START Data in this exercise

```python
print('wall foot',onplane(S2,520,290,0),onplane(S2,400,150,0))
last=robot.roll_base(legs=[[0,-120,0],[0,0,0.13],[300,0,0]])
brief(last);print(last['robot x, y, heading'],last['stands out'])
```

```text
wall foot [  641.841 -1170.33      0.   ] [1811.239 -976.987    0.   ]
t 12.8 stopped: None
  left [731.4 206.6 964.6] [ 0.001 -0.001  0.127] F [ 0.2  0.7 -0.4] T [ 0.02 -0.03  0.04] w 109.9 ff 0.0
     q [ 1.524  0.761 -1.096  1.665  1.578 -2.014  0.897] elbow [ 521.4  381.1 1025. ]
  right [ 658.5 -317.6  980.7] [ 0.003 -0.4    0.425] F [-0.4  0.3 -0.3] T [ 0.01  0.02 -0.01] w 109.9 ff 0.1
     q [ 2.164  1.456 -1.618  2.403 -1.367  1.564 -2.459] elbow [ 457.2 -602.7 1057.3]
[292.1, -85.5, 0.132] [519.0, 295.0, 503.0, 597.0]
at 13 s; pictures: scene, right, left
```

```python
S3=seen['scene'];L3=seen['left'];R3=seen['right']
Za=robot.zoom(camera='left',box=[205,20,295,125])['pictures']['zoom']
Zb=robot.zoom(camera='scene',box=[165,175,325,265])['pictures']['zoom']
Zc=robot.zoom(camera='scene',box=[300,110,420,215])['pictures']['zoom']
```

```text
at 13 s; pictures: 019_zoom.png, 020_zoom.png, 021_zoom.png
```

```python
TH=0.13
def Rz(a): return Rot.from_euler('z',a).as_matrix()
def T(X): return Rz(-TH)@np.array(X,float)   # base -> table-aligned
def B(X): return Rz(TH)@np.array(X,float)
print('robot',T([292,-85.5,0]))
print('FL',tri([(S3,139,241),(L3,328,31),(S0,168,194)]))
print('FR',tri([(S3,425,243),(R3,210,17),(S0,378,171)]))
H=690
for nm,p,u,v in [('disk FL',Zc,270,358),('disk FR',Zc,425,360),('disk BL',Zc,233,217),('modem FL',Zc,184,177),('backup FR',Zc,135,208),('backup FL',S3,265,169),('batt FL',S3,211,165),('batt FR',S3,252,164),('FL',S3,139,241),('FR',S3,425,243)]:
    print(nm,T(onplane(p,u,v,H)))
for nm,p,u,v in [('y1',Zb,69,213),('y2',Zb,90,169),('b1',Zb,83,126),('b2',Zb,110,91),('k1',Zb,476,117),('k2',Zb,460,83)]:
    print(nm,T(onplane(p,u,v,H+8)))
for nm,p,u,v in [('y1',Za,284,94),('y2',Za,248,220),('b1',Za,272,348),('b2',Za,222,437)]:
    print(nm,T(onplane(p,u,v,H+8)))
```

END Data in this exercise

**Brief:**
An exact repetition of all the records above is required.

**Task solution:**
```python
print('wall foot',onplane(S2,520,290,0),onplane(S2,400,150,0))
last=robot.roll_base(legs=[[0,-120,0],[0,0,0.13],[300,0,0]])
brief(last);print(last['robot x, y, heading'],last['stands out'])
```

```text
wall foot [  641.841 -1170.33      0.   ] [1811.239 -976.987    0.   ]
t 12.8 stopped: None
  left [731.4 206.6 964.6] [ 0.001 -0.001  0.127] F [ 0.2  0.7 -0.4] T [ 0.02 -0.03  0.04] w 109.9 ff 0.0
     q [ 1.524  0.761 -1.096  1.665  1.578 -2.014  0.897] elbow [ 521.4  381.1 1025. ]
  right [ 658.5 -317.6  980.7] [ 0.003 -0.4    0.425] F [-0.4  0.3 -0.3] T [ 0.01  0.02 -0.01] w 109.9 ff 0.1
     q [ 2.164  1.456 -1.618  2.403 -1.367  1.564 -2.459] elbow [ 457.2 -602.7 1057.3]
[292.1, -85.5, 0.132] [519.0, 295.0, 503.0, 597.0]
at 13 s; pictures: scene, right, left
```

```python
S3=seen['scene'];L3=seen['left'];R3=seen['right']
Za=robot.zoom(camera='left',box=[205,20,295,125])['pictures']['zoom']
Zb=robot.zoom(camera='scene',box=[165,175,325,265])['pictures']['zoom']
Zc=robot.zoom(camera='scene',box=[300,110,420,215])['pictures']['zoom']
```

```text
at 13 s; pictures: 019_zoom.png, 020_zoom.png, 021_zoom.png
```

```python
TH=0.13
def Rz(a): return Rot.from_euler('z',a).as_matrix()
def T(X): return Rz(-TH)@np.array(X,float)   # base -> table-aligned
def B(X): return Rz(TH)@np.array(X,float)
print('robot',T([292,-85.5,0]))
print('FL',tri([(S3,139,241),(L3,328,31),(S0,168,194)]))
print('FR',tri([(S3,425,243),(R3,210,17),(S0,378,171)]))
H=690
for nm,p,u,v in [('disk FL',Zc,270,358),('disk FR',Zc,425,360),('disk BL',Zc,233,217),('modem FL',Zc,184,177),('backup FR',Zc,135,208),('backup FL',S3,265,169),('batt FL',S3,211,165),('batt FR',S3,252,164),('FL',S3,139,241),('FR',S3,425,243)]:
    print(nm,T(onplane(p,u,v,H)))
for nm,p,u,v in [('y1',Zb,69,213),('y2',Zb,90,169),('b1',Zb,83,126),('b2',Zb,110,91),('k1',Zb,476,117),('k2',Zb,460,83)]:
    print(nm,T(onplane(p,u,v,H+8)))
for nm,p,u,v in [('y1',Za,284,94),('y2',Za,248,220),('b1',Za,272,348),('b2',Za,222,437)]:
    print(nm,T(onplane(p,u,v,H+8)))
```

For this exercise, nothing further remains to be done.